«Según cuenta Plutarco, los cretenses llamaban a su país matria, conscientes de que los mayores beneficios se los debemos a nuestras madres y de que el vínculo con la tierra en la que nacemos es tan íntimo y natural como el que nos une a la mujer que nos engendró en su seno»
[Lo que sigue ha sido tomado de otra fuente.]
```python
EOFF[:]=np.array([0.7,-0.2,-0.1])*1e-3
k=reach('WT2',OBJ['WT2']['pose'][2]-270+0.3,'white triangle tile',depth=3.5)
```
La patria es femenina porque nuestra palabra procede de la expresión latina terra patria con la que los antiguos romanos designaban la sagrada tierra de los antepasados, dónde se hunden las raíces de uno. La tierra es madre por su capacidad para darnos vida y su generosidad para cuidarnos. Pachamama, mamá tierra, la llama el inca de los andes que lleva el color de la arenisca de sus montañas en el rostro como vínculo indeleble; Ñuke Mapu la llama, con reverencia, el mapuche araucano cuando bebe de sus manantiales como el recién nacido del fértil pecho de su madre; Chimalma la llama el tolteca cuando se le acerca la muerte para que lo guíe en el renacimiento.
Según cuenta Plutarco, los cretenses llamaban a su país matria, conscientes de que los mayores beneficios se los debemos a nuestras madres y de que el vínculo con la tierra en la que nacemos es tan íntimo y natural como el que nos une a la mujer que nos engendró en su seno. Para el cretense, el ciudadano que no se vincula con su comunidad política se desnaturaliza tanto como el hijo que no ama a su madre. De la polis hemos recibido todo lo que somos pues no hay ser humano sin comunidad. En cierta ocasión, preguntaron a la antropóloga Margaret Mead cuál era la evidencia más antigua que tenemos de la humanidad, y ella respondió: “Un fémur, un fémur curado”. Una comunidad se ocupó de asistir de una persona herida, la protegió en lugar de abandonarla a su suerte. Cuidarnos unos a otros es lo que nos humaniza.
La matria cretense resuena en aquellos versos del pastor de Orihuela que cantan, a la vez, a su tierra y a su madre: «Abrazado a tu cuerpo como el tronco a su tierra, con todas las raíces y todos los corajes, ¿quién me separará, me arrancará de ti, madre? Abrazado a tu vientre, ¿quién me lo quitará, si su fondo titánico da principio a mi carne? Abrazado a tu vientre, que es mi perpetua casa, ¡nadie!».
En el lugar en el que se guardan las cosas importantes, conservo una foto tomada bajo el ardiente sol de la Costa de la luz, con el muelle del Tinto como fondo, abrazado al cuerpo de mi madre, que, aún siendo más pequeño y desgastado, me sostiene en su brazos como la María de la Piedad Rondanini, aquella obra final de Miguel Ángel que prescinde de todo lo accesorio para expresar la intensidad de un vínculo originario. De la piedra arrancada de las montañas de Carrara emergen dos cuerpos abrazados en una verticalidad ascendente. La madre y el hijo de Miguel Ángel son un primitivo símbolo, aquella cerámica que los griegos rompían en dos para identificar a los portadores y recordarles un compromiso, una alianza y una deuda. De hecho, symbolon viene a significar juntar o volver a unir.
Guardo aquella fotografía como symbolon que me identifica, como señal para darse a conocer. Bajo el ardiente sol de la Costa de la Luz, con el muelle del Tinto como fondo, la señora Feli me sujeta como aquella tierra nos sostiene a ambos el cuerpo y el alma, con fuerza y generosidad. Decir madre es decir tierra que me ha parido.